28 Undergo free fistula surgery

Twenty-eight women have undergone successful operations to correct their obstetric fistula conditions. Obstetric fistula (also known as vaginal fistula) is a medical condition in which a hole develops between either the rectum and vagina or between the bladder and vagina after severe or failed childbirth, when adequate medical care is not available.

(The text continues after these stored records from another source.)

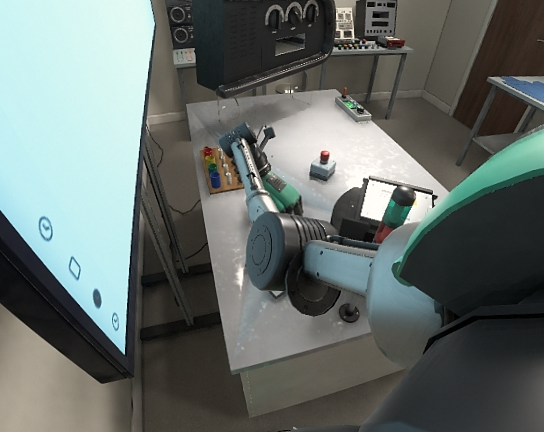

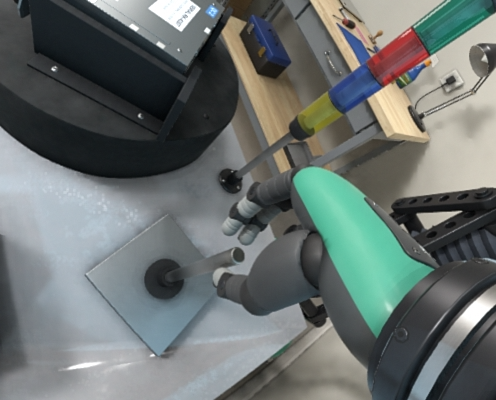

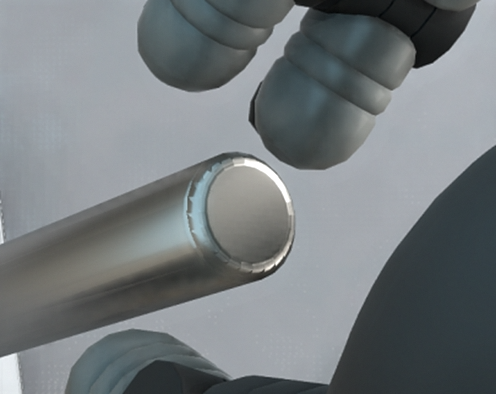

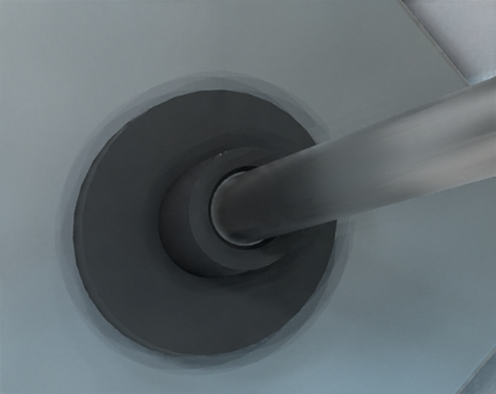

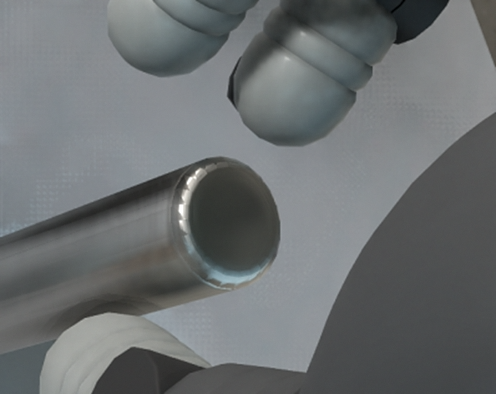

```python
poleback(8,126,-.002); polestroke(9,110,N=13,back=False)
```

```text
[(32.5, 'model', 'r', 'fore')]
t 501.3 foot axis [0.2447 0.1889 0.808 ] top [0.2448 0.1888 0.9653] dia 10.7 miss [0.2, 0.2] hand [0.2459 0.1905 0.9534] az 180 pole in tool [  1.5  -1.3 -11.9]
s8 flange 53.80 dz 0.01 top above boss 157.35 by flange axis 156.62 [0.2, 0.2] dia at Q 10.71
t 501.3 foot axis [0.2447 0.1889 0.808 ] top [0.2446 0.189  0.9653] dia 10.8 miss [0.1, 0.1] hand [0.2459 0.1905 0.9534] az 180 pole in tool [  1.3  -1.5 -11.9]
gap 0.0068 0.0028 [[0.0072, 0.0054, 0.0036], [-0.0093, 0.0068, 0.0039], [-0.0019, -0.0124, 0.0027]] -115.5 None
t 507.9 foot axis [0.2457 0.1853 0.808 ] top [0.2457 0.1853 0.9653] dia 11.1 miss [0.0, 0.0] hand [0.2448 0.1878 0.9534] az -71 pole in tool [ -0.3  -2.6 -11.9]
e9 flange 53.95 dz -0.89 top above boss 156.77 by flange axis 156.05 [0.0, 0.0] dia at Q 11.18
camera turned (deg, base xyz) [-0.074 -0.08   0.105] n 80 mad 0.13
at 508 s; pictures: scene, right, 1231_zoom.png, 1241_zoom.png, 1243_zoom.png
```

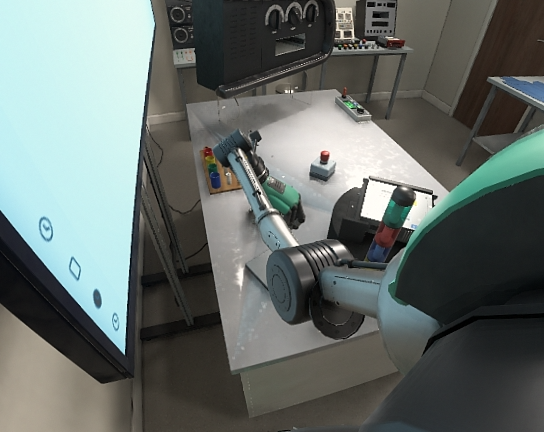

The women were drawn from all over the country. Nine of them came from the Upper East, five from the Upper West 11 from the Central and three from the Volta regions. The youngest is 19 years and the oldest is 60 years. 

Minister’s concern
In a speech read on her behalf by the acting Director of the Department of Gender, Mrs Catherine Bob-Miller, the Minister of Gender, Children and Social Protection, Nana Oye Lithur, said the initiative is aimed at providing treatment and care for women and girls suffering from obstetric fistula, as part of efforts to address women’s reproductive health needs. The programme to support women and girls suffering from obstetric fistula was held at the Mercy Women’s Centre at Mankessim in the Central Region. 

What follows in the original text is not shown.